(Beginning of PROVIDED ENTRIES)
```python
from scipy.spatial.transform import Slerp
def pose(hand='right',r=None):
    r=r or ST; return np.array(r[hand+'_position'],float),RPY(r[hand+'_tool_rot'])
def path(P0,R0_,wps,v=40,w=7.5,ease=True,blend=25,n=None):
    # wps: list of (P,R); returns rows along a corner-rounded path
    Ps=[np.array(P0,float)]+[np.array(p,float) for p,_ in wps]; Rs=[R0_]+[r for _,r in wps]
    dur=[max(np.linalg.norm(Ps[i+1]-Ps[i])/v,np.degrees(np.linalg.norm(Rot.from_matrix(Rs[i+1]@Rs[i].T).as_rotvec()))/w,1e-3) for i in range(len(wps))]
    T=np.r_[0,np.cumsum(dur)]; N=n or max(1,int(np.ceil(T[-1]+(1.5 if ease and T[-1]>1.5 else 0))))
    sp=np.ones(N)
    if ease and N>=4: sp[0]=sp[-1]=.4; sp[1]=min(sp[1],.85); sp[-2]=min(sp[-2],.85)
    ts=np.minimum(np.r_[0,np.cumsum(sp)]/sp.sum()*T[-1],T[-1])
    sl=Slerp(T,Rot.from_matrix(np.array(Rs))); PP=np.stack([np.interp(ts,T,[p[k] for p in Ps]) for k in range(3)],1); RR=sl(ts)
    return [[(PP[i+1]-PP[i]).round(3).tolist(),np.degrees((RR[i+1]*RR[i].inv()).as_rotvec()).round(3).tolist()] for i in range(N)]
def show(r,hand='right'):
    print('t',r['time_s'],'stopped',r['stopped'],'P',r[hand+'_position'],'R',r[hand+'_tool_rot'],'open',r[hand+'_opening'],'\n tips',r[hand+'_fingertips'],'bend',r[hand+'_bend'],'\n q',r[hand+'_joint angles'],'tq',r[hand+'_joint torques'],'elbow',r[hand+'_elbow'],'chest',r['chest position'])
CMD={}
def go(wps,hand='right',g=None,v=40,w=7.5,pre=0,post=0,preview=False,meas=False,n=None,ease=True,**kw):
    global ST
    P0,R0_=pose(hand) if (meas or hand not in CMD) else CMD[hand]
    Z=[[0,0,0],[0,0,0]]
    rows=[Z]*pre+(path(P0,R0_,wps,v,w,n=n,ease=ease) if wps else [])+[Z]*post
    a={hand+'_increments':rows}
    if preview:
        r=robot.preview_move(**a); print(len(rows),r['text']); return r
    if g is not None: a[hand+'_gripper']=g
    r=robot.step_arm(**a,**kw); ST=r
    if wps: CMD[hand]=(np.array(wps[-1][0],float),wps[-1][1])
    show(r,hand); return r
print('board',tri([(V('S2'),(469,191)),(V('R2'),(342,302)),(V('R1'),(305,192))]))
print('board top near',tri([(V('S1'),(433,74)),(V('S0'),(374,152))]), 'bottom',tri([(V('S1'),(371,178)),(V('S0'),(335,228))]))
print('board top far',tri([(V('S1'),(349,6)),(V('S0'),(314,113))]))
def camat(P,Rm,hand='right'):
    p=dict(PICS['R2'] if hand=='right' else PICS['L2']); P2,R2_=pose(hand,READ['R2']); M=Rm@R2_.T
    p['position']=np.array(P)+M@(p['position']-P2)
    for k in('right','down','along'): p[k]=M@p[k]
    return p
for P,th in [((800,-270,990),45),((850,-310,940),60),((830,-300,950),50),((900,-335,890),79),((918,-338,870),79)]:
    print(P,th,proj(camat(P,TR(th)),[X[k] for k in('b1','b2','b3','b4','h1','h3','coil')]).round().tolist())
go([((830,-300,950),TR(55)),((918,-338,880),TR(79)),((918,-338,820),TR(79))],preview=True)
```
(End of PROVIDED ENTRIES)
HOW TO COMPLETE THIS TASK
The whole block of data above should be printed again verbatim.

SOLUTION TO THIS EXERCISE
```python
from scipy.spatial.transform import Slerp
def pose(hand='right',r=None):
    r=r or ST; return np.array(r[hand+'_position'],float),RPY(r[hand+'_tool_rot'])
def path(P0,R0_,wps,v=40,w=7.5,ease=True,blend=25,n=None):
    # wps: list of (P,R); returns rows along a corner-rounded path
    Ps=[np.array(P0,float)]+[np.array(p,float) for p,_ in wps]; Rs=[R0_]+[r for _,r in wps]
    dur=[max(np.linalg.norm(Ps[i+1]-Ps[i])/v,np.degrees(np.linalg.norm(Rot.from_matrix(Rs[i+1]@Rs[i].T).as_rotvec()))/w,1e-3) for i in range(len(wps))]
    T=np.r_[0,np.cumsum(dur)]; N=n or max(1,int(np.ceil(T[-1]+(1.5 if ease and T[-1]>1.5 else 0))))
    sp=np.ones(N)
    if ease and N>=4: sp[0]=sp[-1]=.4; sp[1]=min(sp[1],.85); sp[-2]=min(sp[-2],.85)
    ts=np.minimum(np.r_[0,np.cumsum(sp)]/sp.sum()*T[-1],T[-1])
    sl=Slerp(T,Rot.from_matrix(np.array(Rs))); PP=np.stack([np.interp(ts,T,[p[k] for p in Ps]) for k in range(3)],1); RR=sl(ts)
    return [[(PP[i+1]-PP[i]).round(3).tolist(),np.degrees((RR[i+1]*RR[i].inv()).as_rotvec()).round(3).tolist()] for i in range(N)]
def show(r,hand='right'):
    print('t',r['time_s'],'stopped',r['stopped'],'P',r[hand+'_position'],'R',r[hand+'_tool_rot'],'open',r[hand+'_opening'],'\n tips',r[hand+'_fingertips'],'bend',r[hand+'_bend'],'\n q',r[hand+'_joint angles'],'tq',r[hand+'_joint torques'],'elbow',r[hand+'_elbow'],'chest',r['chest position'])
CMD={}
def go(wps,hand='right',g=None,v=40,w=7.5,pre=0,post=0,preview=False,meas=False,n=None,ease=True,**kw):
    global ST
    P0,R0_=pose(hand) if (meas or hand not in CMD) else CMD[hand]
    Z=[[0,0,0],[0,0,0]]
    rows=[Z]*pre+(path(P0,R0_,wps,v,w,n=n,ease=ease) if wps else [])+[Z]*post
    a={hand+'_increments':rows}
    if preview:
        r=robot.preview_move(**a); print(len(rows),r['text']); return r
    if g is not None: a[hand+'_gripper']=g
    r=robot.step_arm(**a,**kw); ST=r
    if wps: CMD[hand]=(np.array(wps[-1][0],float),wps[-1][1])
    show(r,hand); return r
print('board',tri([(V('S2'),(469,191)),(V('R2'),(342,302)),(V('R1'),(305,192))]))
print('board top near',tri([(V('S1'),(433,74)),(V('S0'),(374,152))]), 'bottom',tri([(V('S1'),(371,178)),(V('S0'),(335,228))]))
print('board top far',tri([(V('S1'),(349,6)),(V('S0'),(314,113))]))
def camat(P,Rm,hand='right'):
    p=dict(PICS['R2'] if hand=='right' else PICS['L2']); P2,R2_=pose(hand,READ['R2']); M=Rm@R2_.T
    p['position']=np.array(P)+M@(p['position']-P2)
    for k in('right','down','along'): p[k]=M@p[k]
    return p
for P,th in [((800,-270,990),45),((850,-310,940),60),((830,-300,950),50),((900,-335,890),79),((918,-338,870),79)]:
    print(P,th,proj(camat(P,TR(th)),[X[k] for k in('b1','b2','b3','b4','h1','h3','coil')]).round().tolist())
go([((830,-300,950),TR(55)),((918,-338,880),TR(79)),((918,-338,820),TR(79))],preview=True)
```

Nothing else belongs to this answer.